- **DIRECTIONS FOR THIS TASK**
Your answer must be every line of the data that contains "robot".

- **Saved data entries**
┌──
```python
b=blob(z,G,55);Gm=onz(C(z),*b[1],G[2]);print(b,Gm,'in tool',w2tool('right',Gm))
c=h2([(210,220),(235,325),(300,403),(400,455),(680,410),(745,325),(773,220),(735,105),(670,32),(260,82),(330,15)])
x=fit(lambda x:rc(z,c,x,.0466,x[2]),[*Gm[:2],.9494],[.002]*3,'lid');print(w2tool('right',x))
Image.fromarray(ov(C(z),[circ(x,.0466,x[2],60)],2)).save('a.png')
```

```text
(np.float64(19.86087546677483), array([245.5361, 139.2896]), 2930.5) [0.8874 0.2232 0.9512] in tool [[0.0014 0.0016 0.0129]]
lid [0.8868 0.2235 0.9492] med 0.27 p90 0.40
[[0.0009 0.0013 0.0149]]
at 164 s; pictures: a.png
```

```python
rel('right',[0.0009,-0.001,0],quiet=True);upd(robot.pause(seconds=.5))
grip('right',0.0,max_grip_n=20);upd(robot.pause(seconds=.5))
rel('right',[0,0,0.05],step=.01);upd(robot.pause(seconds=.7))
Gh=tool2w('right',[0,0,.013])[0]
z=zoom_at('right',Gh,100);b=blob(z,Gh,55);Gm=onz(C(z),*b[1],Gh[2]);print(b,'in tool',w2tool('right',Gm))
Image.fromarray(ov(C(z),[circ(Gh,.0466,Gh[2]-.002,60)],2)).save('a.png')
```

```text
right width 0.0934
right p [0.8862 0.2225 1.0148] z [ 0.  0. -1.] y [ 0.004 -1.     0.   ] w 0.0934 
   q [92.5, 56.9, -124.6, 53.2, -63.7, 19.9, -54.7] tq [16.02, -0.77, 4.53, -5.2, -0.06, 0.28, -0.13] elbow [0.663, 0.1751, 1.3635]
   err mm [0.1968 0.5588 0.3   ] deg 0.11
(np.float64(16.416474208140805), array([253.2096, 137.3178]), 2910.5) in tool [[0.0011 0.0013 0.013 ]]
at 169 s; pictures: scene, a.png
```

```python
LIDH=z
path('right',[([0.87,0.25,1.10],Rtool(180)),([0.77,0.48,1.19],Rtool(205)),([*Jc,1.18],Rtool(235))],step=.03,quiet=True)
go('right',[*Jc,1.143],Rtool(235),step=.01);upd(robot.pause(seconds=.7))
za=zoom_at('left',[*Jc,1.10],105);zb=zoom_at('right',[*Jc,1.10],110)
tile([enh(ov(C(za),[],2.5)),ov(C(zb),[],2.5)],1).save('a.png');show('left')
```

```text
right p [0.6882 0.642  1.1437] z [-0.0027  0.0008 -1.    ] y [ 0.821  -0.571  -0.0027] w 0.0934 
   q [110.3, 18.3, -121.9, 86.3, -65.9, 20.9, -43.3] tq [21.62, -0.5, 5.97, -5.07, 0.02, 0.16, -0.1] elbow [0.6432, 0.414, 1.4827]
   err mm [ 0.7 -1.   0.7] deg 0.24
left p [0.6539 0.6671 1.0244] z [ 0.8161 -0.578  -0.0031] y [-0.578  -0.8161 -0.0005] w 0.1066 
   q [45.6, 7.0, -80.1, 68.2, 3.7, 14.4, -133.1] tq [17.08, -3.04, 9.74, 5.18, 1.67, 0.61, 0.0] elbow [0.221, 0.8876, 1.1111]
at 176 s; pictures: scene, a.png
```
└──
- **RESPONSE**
rel('right',[0.0009,-0.001,0],quiet=True);upd(robot.pause(seconds=.5))
grip('right',0.0,max_grip_n=20);upd(robot.pause(seconds=.5))
rel('right',[0,0,0.05],step=.01);upd(robot.pause(seconds=.7))
go('right',[*Jc,1.143],Rtool(235),step=.01);upd(robot.pause(seconds=.7))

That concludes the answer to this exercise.